{Originally posted to the Washington Free Beacon}
The Trump administration disclosed that Iran is behind the construction of several underground tunnels leading into Israel that Hezbollah militants and other terror forces have been using to conduct attacks, according to multiple U.S. officials who spoke to the Washington Free Beacon and communicated fears that Tehran is preparing to lead a “massive regional war.”
The public identification of Iran isn’t likely to surprise international observers, but signals aggressive moves by the Trump administration to tie Iran to the rise of terrorism not just in Israel, but across the Middle East, where Iranian-backed militants continue to strike U.S. interests and allies.
The Obama administration, in contrast to Trump, was careful to avoid singling out Iran as the chief force for terrorism against Israel and U.S. allies in the region in hopes of appeasing the hardline regime as it sought to ink the landmark nuclear pact that Trump abandoned earlier this year.

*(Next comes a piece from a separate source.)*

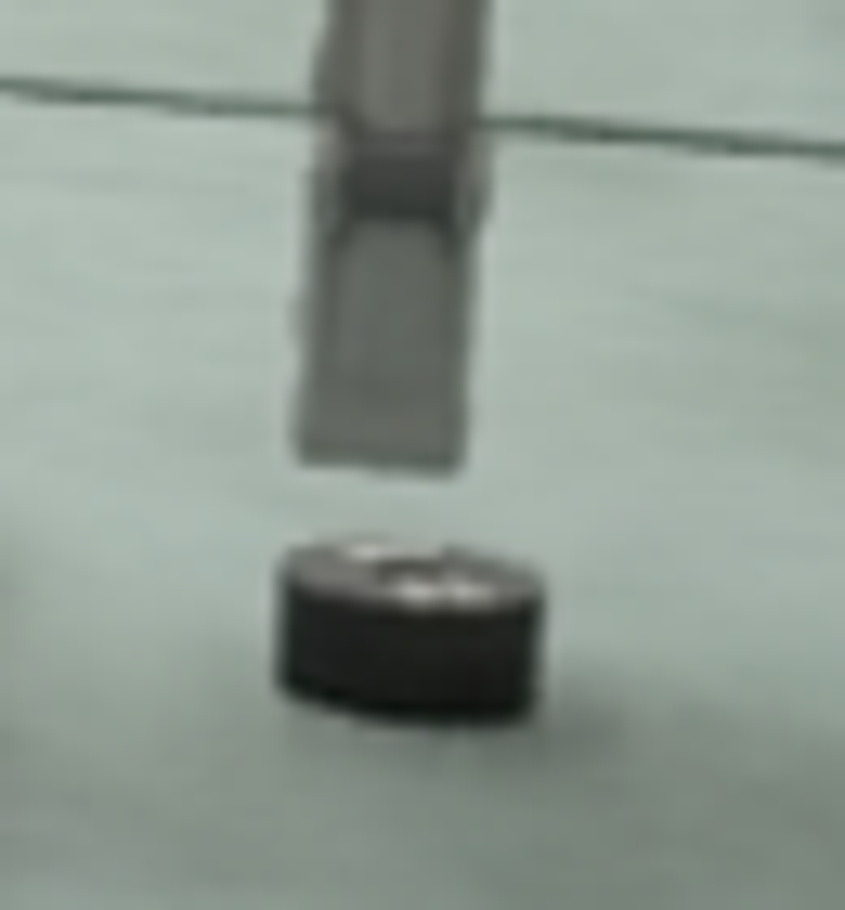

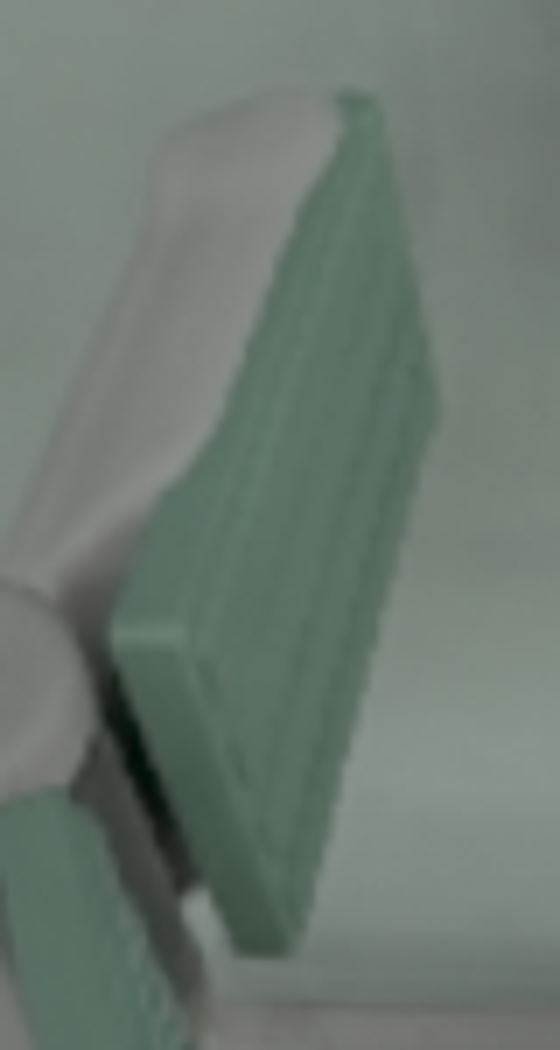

Senior U.S. officials familiar with Israel’s discovery of these new tunnels—a tactic long used by Hezbollah and Hamas to conduct cross-border raids against Israeli civilians and military personnel—say they mark a massive escalation by Iran’s terror proxies.
The Israeli military conducted operations to destroy the tunnels earlier this week, shortly after Secretary of State Mike Pompeo held a one-on-one meeting with Israeli Prime Minister Benjamin Netanyahu on the sidelines of a NATO meeting in Brussels.
The timing of Israel’s military operations signal a deep coordination with the Trump administration, which told the Free Beacon the United States will stand side-by-side with the Jewish state as it works to thwart Iran’s terror enterprise.
Sen. Ted Cruz (R., Texas) said the tunnels show Iran used money from sanctions lifted under the Obama administration for military purposes.
“Senator Cruz has been tracking the Israeli campaign against these attack tunnels closely, and every day brings new disturbing revelations,” said a spokesperson for Cruz. “It’s now clear that Iran used its windfall from the Obama Iran nuclear deal to arm Hezbollah for an all-out war against Israel, and that the United States must do more to undo the damage of that deal. Sen. Cruz has also been unequivocal that our Israeli allies have an absolute right to defend themselves, especially against threats and violations of their sovereignty like these attack tunnels.”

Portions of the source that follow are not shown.